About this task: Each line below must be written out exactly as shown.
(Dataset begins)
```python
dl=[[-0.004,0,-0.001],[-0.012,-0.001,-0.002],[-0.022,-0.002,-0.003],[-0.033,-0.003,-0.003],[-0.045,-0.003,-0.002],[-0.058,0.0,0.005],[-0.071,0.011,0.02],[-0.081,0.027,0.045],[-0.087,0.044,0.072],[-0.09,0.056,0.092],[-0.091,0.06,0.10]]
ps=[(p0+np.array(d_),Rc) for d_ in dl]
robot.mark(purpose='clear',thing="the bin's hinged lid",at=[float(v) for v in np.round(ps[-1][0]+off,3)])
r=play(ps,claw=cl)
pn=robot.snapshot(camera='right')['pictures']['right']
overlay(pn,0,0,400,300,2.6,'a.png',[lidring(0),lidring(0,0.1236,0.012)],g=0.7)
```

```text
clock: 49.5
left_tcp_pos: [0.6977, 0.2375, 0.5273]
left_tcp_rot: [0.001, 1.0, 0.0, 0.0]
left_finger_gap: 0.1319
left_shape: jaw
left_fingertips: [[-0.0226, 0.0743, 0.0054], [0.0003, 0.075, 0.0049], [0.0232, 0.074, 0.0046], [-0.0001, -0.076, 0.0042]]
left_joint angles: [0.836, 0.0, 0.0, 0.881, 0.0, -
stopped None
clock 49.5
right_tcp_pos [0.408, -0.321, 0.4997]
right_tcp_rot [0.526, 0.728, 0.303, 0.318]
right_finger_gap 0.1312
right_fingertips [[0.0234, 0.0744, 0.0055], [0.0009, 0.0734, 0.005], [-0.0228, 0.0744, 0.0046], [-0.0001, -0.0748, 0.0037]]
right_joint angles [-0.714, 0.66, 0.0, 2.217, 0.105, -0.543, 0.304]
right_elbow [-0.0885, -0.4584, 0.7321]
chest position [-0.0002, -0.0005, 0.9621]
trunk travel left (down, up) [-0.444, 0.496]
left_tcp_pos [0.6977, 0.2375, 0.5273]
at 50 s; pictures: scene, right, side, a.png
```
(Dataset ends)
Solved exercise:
```python
dl=[[-0.004,0,-0.001],[-0.012,-0.001,-0.002],[-0.022,-0.002,-0.003],[-0.033,-0.003,-0.003],[-0.045,-0.003,-0.002],[-0.058,0.0,0.005],[-0.071,0.011,0.02],[-0.081,0.027,0.045],[-0.087,0.044,0.072],[-0.09,0.056,0.092],[-0.091,0.06,0.10]]
ps=[(p0+np.array(d_),Rc) for d_ in dl]
robot.mark(purpose='clear',thing="the bin's hinged lid",at=[float(v) for v in np.round(ps[-1][0]+off,3)])
r=play(ps,claw=cl)
pn=robot.snapshot(camera='right')['pictures']['right']
overlay(pn,0,0,400,300,2.6,'a.png',[lidring(0),lidring(0,0.1236,0.012)],g=0.7)
```

```text
clock: 49.5
left_tcp_pos: [0.6977, 0.2375, 0.5273]
left_tcp_rot: [0.001, 1.0, 0.0, 0.0]
left_finger_gap: 0.1319
left_shape: jaw
left_fingertips: [[-0.0226, 0.0743, 0.0054], [0.0003, 0.075, 0.0049], [0.0232, 0.074, 0.0046], [-0.0001, -0.076, 0.0042]]
left_joint angles: [0.836, 0.0, 0.0, 0.881, 0.0, -
stopped None
clock 49.5
right_tcp_pos [0.408, -0.321, 0.4997]
right_tcp_rot [0.526, 0.728, 0.303, 0.318]
right_finger_gap 0.1312
right_fingertips [[0.0234, 0.0744, 0.0055], [0.0009, 0.0734, 0.005], [-0.0228, 0.0744, 0.0046], [-0.0001, -0.0748, 0.0037]]
right_joint angles [-0.714, 0.66, 0.0, 2.217, 0.105, -0.543, 0.304]
right_elbow [-0.0885, -0.4584, 0.7321]
chest position [-0.0002, -0.0005, 0.9621]
trunk travel left (down, up) [-0.444, 0.496]
left_tcp_pos [0.6977, 0.2375, 0.5273]
at 50 s; pictures: scene, right, side, a.png
```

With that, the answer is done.